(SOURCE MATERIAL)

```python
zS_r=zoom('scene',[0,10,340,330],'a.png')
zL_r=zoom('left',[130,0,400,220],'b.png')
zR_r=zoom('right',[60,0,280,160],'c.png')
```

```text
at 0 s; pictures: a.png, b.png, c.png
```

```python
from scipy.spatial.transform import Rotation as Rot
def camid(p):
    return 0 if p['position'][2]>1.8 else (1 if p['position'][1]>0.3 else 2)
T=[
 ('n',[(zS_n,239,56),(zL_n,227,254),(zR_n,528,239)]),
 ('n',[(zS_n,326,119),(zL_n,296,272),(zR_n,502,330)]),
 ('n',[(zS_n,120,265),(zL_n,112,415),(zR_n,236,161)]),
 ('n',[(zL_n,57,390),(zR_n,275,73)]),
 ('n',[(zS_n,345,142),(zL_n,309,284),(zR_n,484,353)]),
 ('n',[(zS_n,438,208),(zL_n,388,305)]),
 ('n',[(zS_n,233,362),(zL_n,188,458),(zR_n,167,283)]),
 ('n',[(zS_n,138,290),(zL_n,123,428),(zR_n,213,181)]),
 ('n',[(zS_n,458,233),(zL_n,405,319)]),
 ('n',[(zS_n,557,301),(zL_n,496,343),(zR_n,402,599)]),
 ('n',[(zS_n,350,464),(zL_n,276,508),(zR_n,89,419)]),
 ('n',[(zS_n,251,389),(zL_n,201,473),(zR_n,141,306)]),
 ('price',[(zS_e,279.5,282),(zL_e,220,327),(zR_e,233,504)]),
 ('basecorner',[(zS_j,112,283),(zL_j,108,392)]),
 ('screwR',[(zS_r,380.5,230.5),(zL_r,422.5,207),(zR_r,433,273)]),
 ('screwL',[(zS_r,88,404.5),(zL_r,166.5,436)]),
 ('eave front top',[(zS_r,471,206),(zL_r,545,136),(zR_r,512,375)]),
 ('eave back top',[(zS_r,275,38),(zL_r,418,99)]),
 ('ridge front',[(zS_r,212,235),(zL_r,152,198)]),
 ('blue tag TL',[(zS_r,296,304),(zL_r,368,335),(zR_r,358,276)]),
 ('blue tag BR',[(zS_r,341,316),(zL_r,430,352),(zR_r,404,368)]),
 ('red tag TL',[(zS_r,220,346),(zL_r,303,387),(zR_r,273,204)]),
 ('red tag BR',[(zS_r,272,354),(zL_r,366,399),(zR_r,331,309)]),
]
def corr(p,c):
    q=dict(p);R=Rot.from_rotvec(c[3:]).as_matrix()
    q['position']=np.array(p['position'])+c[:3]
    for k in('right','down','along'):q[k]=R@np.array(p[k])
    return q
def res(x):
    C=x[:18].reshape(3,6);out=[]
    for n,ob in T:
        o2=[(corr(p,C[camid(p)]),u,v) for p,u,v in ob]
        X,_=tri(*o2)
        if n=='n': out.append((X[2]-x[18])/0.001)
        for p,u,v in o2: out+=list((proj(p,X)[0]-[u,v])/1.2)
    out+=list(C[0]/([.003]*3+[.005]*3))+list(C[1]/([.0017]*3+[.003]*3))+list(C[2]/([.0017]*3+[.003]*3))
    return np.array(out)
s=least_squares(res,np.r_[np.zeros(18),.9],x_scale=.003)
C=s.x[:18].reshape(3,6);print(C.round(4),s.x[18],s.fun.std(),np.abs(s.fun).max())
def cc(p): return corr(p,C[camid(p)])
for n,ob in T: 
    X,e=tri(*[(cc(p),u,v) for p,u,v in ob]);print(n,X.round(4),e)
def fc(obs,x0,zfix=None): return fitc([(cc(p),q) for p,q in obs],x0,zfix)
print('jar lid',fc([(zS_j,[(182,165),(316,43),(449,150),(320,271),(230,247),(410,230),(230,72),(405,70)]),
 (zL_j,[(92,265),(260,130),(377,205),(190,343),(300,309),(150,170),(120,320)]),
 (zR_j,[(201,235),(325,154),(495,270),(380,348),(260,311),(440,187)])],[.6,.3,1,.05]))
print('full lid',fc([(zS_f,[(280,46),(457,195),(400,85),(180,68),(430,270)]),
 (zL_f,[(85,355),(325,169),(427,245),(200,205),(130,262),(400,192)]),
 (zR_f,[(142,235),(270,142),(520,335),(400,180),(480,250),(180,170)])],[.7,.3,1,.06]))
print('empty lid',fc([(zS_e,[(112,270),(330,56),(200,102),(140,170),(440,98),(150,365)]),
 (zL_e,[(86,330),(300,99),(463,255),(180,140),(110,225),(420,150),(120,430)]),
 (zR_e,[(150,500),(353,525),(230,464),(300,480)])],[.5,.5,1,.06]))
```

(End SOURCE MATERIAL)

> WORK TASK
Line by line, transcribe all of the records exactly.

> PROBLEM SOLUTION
```python
zS_r=zoom('scene',[0,10,340,330],'a.png')
zL_r=zoom('left',[130,0,400,220],'b.png')
zR_r=zoom('right',[60,0,280,160],'c.png')
```

```text
at 0 s; pictures: a.png, b.png, c.png
```

```python
from scipy.spatial.transform import Rotation as Rot
def camid(p):
    return 0 if p['position'][2]>1.8 else (1 if p['position'][1]>0.3 else 2)
T=[
 ('n',[(zS_n,239,56),(zL_n,227,254),(zR_n,528,239)]),
 ('n',[(zS_n,326,119),(zL_n,296,272),(zR_n,502,330)]),
 ('n',[(zS_n,120,265),(zL_n,112,415),(zR_n,236,161)]),
 ('n',[(zL_n,57,390),(zR_n,275,73)]),
 ('n',[(zS_n,345,142),(zL_n,309,284),(zR_n,484,353)]),
 ('n',[(zS_n,438,208),(zL_n,388,305)]),
 ('n',[(zS_n,233,362),(zL_n,188,458),(zR_n,167,283)]),
 ('n',[(zS_n,138,290),(zL_n,123,428),(zR_n,213,181)]),
 ('n',[(zS_n,458,233),(zL_n,405,319)]),
 ('n',[(zS_n,557,301),(zL_n,496,343),(zR_n,402,599)]),
 ('n',[(zS_n,350,464),(zL_n,276,508),(zR_n,89,419)]),
 ('n',[(zS_n,251,389),(zL_n,201,473),(zR_n,141,306)]),
 ('price',[(zS_e,279.5,282),(zL_e,220,327),(zR_e,233,504)]),
 ('basecorner',[(zS_j,112,283),(zL_j,108,392)]),
 ('screwR',[(zS_r,380.5,230.5),(zL_r,422.5,207),(zR_r,433,273)]),
 ('screwL',[(zS_r,88,404.5),(zL_r,166.5,436)]),
 ('eave front top',[(zS_r,471,206),(zL_r,545,136),(zR_r,512,375)]),
 ('eave back top',[(zS_r,275,38),(zL_r,418,99)]),
 ('ridge front',[(zS_r,212,235),(zL_r,152,198)]),
 ('blue tag TL',[(zS_r,296,304),(zL_r,368,335),(zR_r,358,276)]),
 ('blue tag BR',[(zS_r,341,316),(zL_r,430,352),(zR_r,404,368)]),
 ('red tag TL',[(zS_r,220,346),(zL_r,303,387),(zR_r,273,204)]),
 ('red tag BR',[(zS_r,272,354),(zL_r,366,399),(zR_r,331,309)]),
]
def corr(p,c):
    q=dict(p);R=Rot.from_rotvec(c[3:]).as_matrix()
    q['position']=np.array(p['position'])+c[:3]
    for k in('right','down','along'):q[k]=R@np.array(p[k])
    return q
def res(x):
    C=x[:18].reshape(3,6);out=[]
    for n,ob in T:
        o2=[(corr(p,C[camid(p)]),u,v) for p,u,v in ob]
        X,_=tri(*o2)
        if n=='n': out.append((X[2]-x[18])/0.001)
        for p,u,v in o2: out+=list((proj(p,X)[0]-[u,v])/1.2)
    out+=list(C[0]/([.003]*3+[.005]*3))+list(C[1]/([.0017]*3+[.003]*3))+list(C[2]/([.0017]*3+[.003]*3))
    return np.array(out)
s=least_squares(res,np.r_[np.zeros(18),.9],x_scale=.003)
C=s.x[:18].reshape(3,6);print(C.round(4),s.x[18],s.fun.std(),np.abs(s.fun).max())
def cc(p): return corr(p,C[camid(p)])
for n,ob in T: 
    X,e=tri(*[(cc(p),u,v) for p,u,v in ob]);print(n,X.round(4),e)
def fc(obs,x0,zfix=None): return fitc([(cc(p),q) for p,q in obs],x0,zfix)
print('jar lid',fc([(zS_j,[(182,165),(316,43),(449,150),(320,271),(230,247),(410,230),(230,72),(405,70)]),
 (zL_j,[(92,265),(260,130),(377,205),(190,343),(300,309),(150,170),(120,320)]),
 (zR_j,[(201,235),(325,154),(495,270),(380,348),(260,311),(440,187)])],[.6,.3,1,.05]))
print('full lid',fc([(zS_f,[(280,46),(457,195),(400,85),(180,68),(430,270)]),
 (zL_f,[(85,355),(325,169),(427,245),(200,205),(130,262),(400,192)]),
 (zR_f,[(142,235),(270,142),(520,335),(400,180),(480,250),(180,170)])],[.7,.3,1,.06]))
print('empty lid',fc([(zS_e,[(112,270),(330,56),(200,102),(140,170),(440,98),(150,365)]),
 (zL_e,[(86,330),(300,99),(463,255),(180,140),(110,225),(420,150),(120,430)]),
 (zR_e,[(150,500),(353,525),(230,464),(300,480)])],[.5,.5,1,.06]))
```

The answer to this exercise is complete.